Tal vez El mal del sueño aborde demasiados temas complejos como para poder desarrollarlos en profundidad, pero no deja dudas de que Ulrich Köhler conoce las problemáticas que describe -básicamente los vínculos entre Europa y Africa y en general la actitud de Occidente respecto de los países en desarrollo- y que se trata de un realizador inteligente y lúcido. Hijo de voluntarios comprometidos con la ayuda humanitaria y criado en Zaire (actual Congo), reconoce que su perspectiva no puede sino ser europea, aunque ha negado que su película sea autobiográfica. Rodada y ambientada en Camerún y dividida claramente en dos partes -una, en torno de un médico alemán al frente de un programa de lucha contra el mal del sueño-; la otra, centrada en un médico francés que tres años más tarde llega al continente de sus ancestros para fiscalizar la marcha de esa misión -habla también del desplazamiento, la identidad, la oscilación entre dos culturas, la pertenencia, el desarraigo-. En la primera parte, el escéptico, abnegado y brusco Ebbo anuncia el regreso a Alemania por motivos familiares, aunque no parece muy convencido de abandonar una tierra que lo fascina, pero en la que (sabe) siempre será un extraño. En la segunda, el joven doctor Alex Nzila, un hombre que aún anda en busca de su lugar en el mundo, comprueba que la realidad en la tierra de sus mayores está muy lejos de la que él imaginaba y que allí tampoco se libera del sentimiento de ajenidad que padece en Francia. En su función específica, los resultados no son mejores: la corrupción abunda y es bastante oscuro el destino que se da a los fondos que se envían desde Europa para combatir una enfermedad que parece casi erradicada.

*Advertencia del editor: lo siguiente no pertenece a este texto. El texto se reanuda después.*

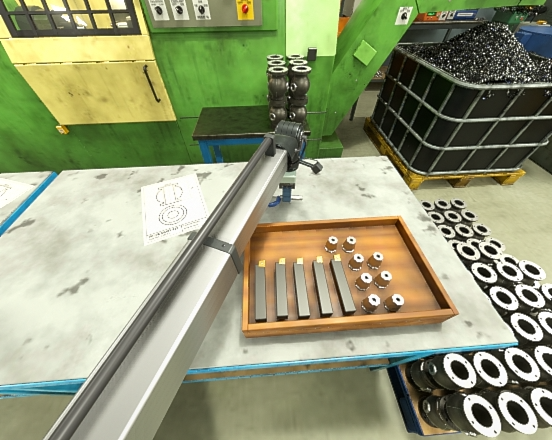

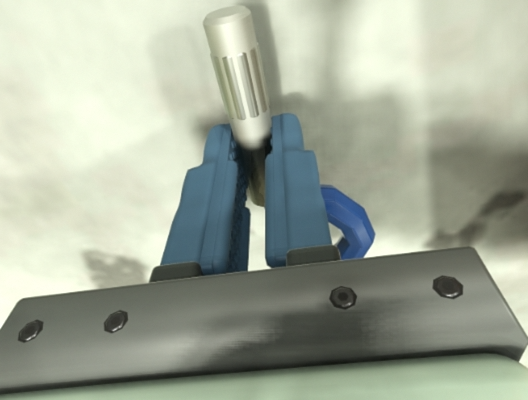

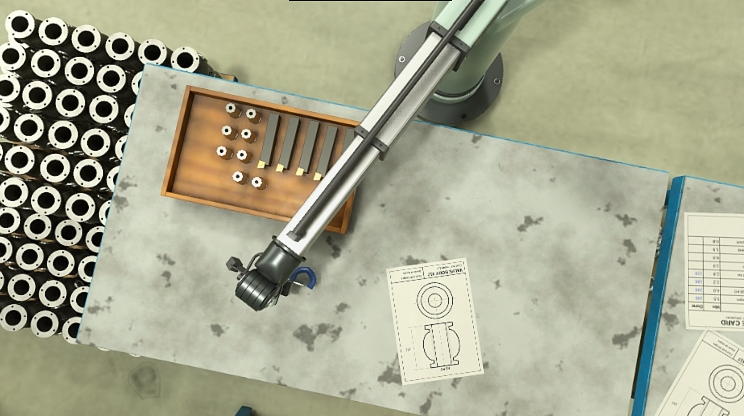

No siempre Köhler consigue que confluyan armoniosamente las distintas vertientes del relato, y también es probable que desconcierte o suene artificiosa la vía fantástica que elige para rematar la admirable secuencia final de la cacería nocturna -quizá un equivalente de los síntomas de la enfermedad del título: modorra durante el día, insomnio por la noche-, donde se manifiesta más abiertamente el carácter onírico que la película ha ido sugiriendo desde el comienzo. En esa extraña y cautivante atmósfera en la que envuelve su visión de Africa sin recurrir a estereotipos ni pintoresquismos habituales reside parte del hechizo que envuelve el film. Es la misma sutileza que emplea para exponer los íntimos conflictos de los personajes -de todos los personajes- a través de sus comportamientos y de las situaciones que elige mostrar: por ejemplo, las de Ebbo con su familia, que contribuyen a iluminar los conflictos interiores del protagonista, admirablemente interpretado por Pierre Bokma.
Es justo destacar que buena parte del notable trabajo de Köhler se debe a la contribución de su fotógrafo, Patrick Orth, especialmente en las abundantes escenas nocturnas.